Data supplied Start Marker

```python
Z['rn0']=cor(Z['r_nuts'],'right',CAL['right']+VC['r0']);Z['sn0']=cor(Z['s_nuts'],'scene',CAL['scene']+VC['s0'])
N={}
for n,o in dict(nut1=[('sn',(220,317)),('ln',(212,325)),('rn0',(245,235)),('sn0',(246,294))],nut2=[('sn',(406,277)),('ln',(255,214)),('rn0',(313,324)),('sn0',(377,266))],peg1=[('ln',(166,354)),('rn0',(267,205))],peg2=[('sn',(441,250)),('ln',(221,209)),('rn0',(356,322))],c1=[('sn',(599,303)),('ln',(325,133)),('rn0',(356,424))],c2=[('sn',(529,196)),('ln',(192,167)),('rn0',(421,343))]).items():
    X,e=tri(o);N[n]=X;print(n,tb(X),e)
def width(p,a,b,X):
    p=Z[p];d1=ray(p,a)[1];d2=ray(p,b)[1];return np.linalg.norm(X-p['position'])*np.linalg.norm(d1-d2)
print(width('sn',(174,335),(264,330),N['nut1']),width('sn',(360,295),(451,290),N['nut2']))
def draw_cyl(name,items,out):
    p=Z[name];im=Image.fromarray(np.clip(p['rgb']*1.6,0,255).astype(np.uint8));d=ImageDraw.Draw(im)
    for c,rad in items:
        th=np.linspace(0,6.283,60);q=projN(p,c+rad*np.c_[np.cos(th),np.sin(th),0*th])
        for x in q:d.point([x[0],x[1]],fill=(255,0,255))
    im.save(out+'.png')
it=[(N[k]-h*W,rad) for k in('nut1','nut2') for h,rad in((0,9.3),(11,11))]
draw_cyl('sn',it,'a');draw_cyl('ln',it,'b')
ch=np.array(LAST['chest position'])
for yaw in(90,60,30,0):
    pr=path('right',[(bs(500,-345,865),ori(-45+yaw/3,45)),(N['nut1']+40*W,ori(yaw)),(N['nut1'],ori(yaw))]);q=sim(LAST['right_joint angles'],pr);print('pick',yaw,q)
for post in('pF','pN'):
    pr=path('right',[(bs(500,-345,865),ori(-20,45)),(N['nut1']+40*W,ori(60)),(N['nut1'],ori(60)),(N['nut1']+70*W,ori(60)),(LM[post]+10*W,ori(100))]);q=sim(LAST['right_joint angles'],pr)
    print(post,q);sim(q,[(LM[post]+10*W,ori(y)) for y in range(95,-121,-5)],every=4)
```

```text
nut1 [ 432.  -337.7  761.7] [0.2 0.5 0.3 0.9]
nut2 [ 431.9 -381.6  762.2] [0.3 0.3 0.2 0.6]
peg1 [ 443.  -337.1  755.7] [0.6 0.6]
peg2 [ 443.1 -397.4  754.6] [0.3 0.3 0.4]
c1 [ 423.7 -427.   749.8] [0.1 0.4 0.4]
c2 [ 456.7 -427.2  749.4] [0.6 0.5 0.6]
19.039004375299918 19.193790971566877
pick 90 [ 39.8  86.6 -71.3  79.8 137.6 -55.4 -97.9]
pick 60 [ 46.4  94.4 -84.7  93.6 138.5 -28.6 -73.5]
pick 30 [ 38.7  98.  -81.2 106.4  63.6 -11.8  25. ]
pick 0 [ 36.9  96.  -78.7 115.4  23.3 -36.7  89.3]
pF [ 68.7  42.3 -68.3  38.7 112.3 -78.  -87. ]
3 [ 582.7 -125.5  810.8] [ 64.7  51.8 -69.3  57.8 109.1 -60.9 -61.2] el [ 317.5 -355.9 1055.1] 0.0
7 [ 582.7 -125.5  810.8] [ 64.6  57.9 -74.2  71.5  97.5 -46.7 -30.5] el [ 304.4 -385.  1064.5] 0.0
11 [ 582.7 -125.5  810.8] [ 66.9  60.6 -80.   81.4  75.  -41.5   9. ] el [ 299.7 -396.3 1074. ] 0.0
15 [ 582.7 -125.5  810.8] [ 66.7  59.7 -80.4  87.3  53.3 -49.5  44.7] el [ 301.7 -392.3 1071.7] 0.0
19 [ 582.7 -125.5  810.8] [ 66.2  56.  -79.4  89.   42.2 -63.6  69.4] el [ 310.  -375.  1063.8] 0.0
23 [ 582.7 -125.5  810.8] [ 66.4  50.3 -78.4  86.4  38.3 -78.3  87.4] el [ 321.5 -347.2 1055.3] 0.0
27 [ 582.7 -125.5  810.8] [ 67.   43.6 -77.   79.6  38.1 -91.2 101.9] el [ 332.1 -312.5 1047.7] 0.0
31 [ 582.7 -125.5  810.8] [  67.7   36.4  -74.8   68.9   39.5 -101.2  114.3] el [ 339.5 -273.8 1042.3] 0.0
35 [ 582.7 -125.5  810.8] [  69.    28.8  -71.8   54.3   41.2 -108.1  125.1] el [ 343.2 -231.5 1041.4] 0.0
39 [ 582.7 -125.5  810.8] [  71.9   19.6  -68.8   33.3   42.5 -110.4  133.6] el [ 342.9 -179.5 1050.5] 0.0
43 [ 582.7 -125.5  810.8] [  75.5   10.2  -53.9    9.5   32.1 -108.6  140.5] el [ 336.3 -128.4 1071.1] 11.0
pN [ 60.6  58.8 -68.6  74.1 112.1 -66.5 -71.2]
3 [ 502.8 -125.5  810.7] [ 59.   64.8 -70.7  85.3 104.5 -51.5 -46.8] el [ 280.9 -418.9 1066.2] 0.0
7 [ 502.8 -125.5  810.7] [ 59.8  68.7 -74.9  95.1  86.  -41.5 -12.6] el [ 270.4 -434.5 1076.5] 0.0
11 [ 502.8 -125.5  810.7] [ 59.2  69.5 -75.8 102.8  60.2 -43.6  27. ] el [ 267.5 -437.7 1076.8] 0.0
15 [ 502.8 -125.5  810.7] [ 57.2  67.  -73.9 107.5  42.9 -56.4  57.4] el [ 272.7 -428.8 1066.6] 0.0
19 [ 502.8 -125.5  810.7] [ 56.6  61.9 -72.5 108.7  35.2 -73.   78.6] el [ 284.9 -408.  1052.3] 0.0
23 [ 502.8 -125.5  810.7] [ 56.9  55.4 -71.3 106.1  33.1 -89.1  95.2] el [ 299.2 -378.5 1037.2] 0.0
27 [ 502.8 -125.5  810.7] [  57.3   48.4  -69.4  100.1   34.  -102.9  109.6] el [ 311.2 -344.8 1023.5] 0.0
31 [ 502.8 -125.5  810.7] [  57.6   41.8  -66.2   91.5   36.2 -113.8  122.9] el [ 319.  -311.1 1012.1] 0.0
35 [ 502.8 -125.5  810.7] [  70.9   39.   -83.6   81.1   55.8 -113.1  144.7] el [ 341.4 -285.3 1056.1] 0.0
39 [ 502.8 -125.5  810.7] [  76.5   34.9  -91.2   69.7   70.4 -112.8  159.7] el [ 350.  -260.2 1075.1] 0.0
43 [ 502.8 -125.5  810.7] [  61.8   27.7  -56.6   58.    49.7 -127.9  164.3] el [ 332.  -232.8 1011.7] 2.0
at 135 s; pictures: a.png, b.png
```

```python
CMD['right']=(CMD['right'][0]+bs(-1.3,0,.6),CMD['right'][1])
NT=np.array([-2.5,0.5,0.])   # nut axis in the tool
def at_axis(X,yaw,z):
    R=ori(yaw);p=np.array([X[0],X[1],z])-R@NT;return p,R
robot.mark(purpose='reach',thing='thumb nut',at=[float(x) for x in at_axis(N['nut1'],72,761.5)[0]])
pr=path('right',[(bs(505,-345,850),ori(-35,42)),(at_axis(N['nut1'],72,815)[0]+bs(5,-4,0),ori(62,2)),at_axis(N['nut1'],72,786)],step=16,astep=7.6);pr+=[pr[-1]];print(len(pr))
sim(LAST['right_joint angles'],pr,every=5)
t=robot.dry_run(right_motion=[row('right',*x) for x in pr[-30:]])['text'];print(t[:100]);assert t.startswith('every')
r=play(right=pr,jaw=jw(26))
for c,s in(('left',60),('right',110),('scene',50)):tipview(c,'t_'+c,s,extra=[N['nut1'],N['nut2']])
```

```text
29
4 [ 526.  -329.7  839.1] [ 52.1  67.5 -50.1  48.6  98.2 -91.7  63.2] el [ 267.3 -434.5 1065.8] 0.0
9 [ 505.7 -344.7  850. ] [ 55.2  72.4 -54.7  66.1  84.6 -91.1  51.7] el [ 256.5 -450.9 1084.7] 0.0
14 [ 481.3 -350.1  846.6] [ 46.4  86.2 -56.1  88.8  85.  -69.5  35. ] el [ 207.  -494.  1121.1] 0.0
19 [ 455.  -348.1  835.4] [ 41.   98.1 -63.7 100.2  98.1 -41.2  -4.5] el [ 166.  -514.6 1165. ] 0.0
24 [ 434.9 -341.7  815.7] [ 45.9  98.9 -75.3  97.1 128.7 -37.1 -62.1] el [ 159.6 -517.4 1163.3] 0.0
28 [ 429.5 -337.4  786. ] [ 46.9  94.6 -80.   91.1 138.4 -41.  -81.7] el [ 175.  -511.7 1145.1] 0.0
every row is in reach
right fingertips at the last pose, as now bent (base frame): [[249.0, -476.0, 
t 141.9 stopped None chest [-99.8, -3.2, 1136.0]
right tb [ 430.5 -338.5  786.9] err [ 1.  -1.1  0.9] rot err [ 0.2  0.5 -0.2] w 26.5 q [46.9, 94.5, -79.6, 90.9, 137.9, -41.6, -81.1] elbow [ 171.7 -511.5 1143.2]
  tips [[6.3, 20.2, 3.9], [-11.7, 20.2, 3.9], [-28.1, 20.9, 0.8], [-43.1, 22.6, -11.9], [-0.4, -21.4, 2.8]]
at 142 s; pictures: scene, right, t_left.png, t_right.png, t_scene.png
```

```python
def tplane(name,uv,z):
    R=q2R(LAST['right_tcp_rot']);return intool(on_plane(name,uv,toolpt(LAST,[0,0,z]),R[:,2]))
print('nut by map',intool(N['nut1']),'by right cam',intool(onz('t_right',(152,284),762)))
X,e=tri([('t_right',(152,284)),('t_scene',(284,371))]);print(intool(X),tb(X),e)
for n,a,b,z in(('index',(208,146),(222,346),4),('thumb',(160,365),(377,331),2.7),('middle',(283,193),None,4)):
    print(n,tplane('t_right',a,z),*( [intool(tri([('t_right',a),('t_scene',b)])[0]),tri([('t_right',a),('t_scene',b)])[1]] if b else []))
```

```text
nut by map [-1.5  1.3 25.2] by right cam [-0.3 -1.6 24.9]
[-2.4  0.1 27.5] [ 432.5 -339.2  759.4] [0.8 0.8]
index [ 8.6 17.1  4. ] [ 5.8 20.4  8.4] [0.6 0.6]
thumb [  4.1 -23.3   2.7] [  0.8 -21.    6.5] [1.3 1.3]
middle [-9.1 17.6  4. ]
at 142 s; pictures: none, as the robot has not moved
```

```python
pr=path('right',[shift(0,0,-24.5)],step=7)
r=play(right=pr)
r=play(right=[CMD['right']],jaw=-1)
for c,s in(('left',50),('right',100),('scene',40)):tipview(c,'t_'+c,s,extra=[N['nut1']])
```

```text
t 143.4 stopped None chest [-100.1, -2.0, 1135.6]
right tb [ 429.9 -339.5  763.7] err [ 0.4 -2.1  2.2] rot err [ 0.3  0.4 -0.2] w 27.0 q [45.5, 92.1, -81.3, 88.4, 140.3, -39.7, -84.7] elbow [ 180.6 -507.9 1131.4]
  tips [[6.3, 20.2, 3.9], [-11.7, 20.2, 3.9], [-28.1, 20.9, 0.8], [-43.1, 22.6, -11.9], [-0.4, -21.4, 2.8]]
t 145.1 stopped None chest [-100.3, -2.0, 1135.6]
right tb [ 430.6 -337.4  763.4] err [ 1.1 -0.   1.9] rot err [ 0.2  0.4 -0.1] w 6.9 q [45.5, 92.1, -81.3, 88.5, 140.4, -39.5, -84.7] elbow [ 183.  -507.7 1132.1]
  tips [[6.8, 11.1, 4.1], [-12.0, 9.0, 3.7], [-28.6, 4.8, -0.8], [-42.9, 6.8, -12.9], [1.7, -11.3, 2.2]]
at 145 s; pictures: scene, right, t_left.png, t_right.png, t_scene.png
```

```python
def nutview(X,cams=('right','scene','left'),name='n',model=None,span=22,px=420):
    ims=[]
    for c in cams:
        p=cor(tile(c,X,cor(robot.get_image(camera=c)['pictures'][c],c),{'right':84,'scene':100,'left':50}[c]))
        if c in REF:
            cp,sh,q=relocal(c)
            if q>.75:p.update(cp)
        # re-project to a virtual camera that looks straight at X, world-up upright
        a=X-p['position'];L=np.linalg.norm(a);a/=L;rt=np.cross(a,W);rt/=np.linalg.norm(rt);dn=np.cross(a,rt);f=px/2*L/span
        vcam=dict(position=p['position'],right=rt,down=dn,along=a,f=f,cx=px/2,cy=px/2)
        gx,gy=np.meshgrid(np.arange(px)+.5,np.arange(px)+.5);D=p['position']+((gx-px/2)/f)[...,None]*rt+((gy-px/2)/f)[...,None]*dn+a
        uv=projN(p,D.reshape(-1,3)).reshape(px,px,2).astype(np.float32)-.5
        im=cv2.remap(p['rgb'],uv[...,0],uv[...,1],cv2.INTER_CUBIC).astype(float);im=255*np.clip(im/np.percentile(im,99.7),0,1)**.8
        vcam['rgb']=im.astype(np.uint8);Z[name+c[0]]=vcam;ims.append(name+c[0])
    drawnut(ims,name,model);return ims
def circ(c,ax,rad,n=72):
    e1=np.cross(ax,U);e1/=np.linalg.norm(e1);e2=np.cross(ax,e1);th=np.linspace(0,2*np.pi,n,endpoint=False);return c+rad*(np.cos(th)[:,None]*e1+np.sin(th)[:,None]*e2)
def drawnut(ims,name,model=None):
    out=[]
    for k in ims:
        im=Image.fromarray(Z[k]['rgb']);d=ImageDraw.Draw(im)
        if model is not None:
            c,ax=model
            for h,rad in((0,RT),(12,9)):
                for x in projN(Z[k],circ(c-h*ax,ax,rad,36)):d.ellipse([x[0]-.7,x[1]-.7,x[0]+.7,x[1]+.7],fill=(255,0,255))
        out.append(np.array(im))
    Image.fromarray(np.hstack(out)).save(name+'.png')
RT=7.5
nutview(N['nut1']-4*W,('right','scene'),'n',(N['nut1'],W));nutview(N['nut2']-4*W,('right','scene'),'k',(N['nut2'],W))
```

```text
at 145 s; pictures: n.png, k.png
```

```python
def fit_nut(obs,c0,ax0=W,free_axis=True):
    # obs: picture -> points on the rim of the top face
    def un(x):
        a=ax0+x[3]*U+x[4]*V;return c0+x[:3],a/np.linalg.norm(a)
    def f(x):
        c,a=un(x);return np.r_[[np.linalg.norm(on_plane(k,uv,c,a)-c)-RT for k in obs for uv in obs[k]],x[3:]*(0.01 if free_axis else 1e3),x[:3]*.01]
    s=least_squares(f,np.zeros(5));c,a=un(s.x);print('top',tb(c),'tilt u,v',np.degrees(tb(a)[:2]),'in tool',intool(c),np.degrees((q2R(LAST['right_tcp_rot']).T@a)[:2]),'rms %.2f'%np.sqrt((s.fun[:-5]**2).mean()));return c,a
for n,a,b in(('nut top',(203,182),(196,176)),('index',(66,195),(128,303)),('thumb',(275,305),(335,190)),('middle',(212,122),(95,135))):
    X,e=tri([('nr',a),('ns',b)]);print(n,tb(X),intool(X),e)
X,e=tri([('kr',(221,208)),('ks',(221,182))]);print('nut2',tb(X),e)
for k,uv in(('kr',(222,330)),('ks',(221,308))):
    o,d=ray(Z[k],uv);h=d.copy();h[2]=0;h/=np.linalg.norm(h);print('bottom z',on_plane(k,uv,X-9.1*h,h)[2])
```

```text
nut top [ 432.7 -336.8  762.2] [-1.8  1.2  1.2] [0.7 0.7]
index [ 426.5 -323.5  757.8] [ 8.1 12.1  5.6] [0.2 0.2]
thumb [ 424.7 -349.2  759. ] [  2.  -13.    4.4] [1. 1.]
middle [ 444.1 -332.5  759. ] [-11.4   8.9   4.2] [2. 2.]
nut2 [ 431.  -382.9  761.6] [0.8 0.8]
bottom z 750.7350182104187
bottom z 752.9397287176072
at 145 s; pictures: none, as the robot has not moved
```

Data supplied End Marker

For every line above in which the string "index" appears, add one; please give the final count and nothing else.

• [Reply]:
4